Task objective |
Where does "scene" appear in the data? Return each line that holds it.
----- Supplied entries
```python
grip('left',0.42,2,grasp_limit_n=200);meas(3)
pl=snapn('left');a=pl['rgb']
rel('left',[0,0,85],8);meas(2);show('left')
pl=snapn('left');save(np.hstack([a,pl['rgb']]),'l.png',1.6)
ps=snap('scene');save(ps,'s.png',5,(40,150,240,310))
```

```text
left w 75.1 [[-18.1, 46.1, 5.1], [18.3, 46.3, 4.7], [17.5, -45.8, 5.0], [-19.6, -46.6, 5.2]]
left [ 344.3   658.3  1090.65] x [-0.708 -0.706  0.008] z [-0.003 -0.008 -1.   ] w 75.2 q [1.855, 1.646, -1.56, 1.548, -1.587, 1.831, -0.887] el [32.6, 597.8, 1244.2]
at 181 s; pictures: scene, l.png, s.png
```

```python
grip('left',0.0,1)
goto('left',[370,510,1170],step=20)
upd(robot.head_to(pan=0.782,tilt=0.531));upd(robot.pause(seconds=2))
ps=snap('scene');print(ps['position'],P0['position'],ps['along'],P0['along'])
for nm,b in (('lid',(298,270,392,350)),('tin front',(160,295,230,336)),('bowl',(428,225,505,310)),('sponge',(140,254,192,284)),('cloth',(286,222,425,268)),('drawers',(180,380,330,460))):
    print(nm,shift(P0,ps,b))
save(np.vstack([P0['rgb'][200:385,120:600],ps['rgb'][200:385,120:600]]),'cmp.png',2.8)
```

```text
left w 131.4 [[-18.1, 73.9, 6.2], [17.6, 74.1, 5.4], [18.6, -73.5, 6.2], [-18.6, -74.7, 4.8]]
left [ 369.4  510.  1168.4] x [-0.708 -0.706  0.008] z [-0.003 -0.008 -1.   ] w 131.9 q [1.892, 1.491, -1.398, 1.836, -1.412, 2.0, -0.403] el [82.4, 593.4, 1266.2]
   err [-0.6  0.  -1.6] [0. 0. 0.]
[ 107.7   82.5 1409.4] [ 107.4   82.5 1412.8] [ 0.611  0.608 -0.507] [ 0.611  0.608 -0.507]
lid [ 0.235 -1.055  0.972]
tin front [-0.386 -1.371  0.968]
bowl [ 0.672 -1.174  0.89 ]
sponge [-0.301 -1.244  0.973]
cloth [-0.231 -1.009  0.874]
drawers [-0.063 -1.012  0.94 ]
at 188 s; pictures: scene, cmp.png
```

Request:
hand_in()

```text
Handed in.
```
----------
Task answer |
ps=snap('scene');save(ps,'s.png',5,(40,150,240,310))
at 181 s; pictures: scene, l.png, s.png
ps=snap('scene');print(ps['position'],P0['position'],ps['along'],P0['along'])
at 188 s; pictures: scene, cmp.png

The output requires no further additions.